I would never choose a wood exterior window if I can avoid it, too much maintenance.

Vinyl looks cheap. Wood needs constant repainting, especially if exposed to the elements (and we also get expansion).

The aluminum-clad doors and windows are essentially indistinguishable on the inside from wood framed doors but are layered / clad with aluminum on the outside for weathering.

@VeryHappy , there is a good cross-section illustration on this website:

http://www.doorinnovations.com/Door_Choices.html

Edited: cross-posted with @notrichenough .

Hmmm, have never heard of using fiberglass. What brands carry those? H is tired of doing maintenance on our aging windows. I believe most of them are over 60 years old.

Milgard has some lovely fiberglass windows. But I know you don’t want them in Hawaii. No lifetime guarantee.

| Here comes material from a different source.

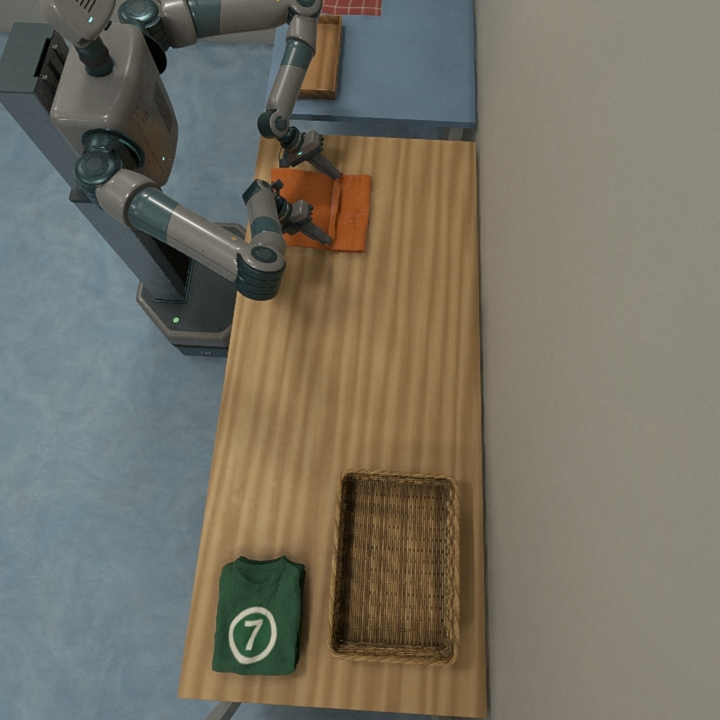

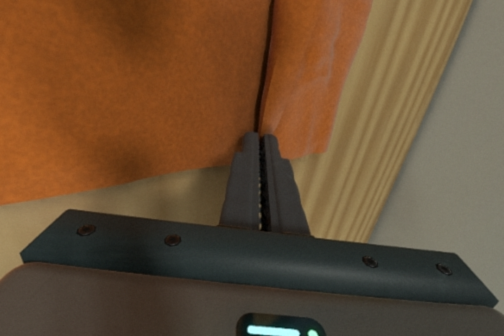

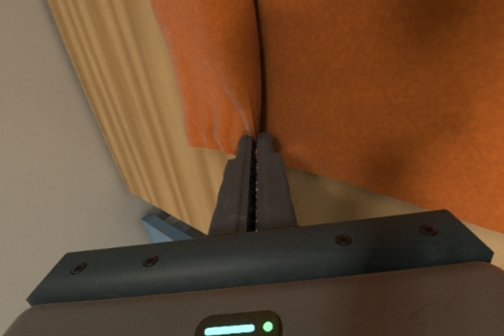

Mine are Marvin Infinity windows: http://www.marvin.com/infinity

Their web site is a little hard to use but you should be able to get some info from it.

These are replacement windows and can be ordered in quarter inch increments up to a ridiculous size - I have a picture window that is something like 74" wide.

There were some small manufacturers making fiberglass windows, and some Canadian ones IIRC, but I don’t remember names, it was a while ago. Marvin is nationwide so you may be able to get them in Hawaii.

We will not use Milguard again. Will discuss with H.

I like Kolbe and Kolbe brand windows.

If trees are obstructing a view can you remove them or are they on a neighbor’s lot?

The trees are on our lot and they provide some ‘landscape’. In addition, the trees are not blocking any view upstairs but are providing a valuable obstruction of the apartment complex down below. It covers up that bad part of the view, so they are going to stay.

Thank you for the explanation of the various types of windows. For the Spanish Bungalow project I installed fiberglass clad wood. Exteriors were lovely and it gave us the natural wood inside to match the original woodwork. However, I remember there was an issues that it was not warrantied within X miles of the ocean.

Since the house has all brand new windows provided by the Airport Authority, I need to match them. They look like vinyl windows, but I could be wrong… they might be fiberglass. They are from a strange commercial manufacturer and I cannot find any information. I believe they had a contract with the Airport Authority for custom windows - nothing in their product line has anything to do with residential windows. Old Castle

So, I will have to go with vinyl which is very prevalent in this neighborhood (because most everyone had the Airport Authority install). Wood does not work this close to the ocean.

My planner explained that, by Code, we have to have at least one landing for such a large drop of stairs. Don’t know if we are going to have one landing or multiple landings.

Coralbrook, this is a shot in the dark.

Since you are removing the white slat fence structure from the front of the house, can it be re-purposed into a barrier fence across the steep driveway a la my post #914 and then painted the same color as the final color of the house?

Good question… I have been trying to brainstorm how I am going to use all that wood. It is still in good condition. I think it is an excellent idea to use it as the fencing around the lower parking patio. Believe me, something has to go down there. Right now it is psychological stress to just look down the driveway and see NOTHING at the end of the driveway but a steep cliff. Not even one line of concrete block is down there.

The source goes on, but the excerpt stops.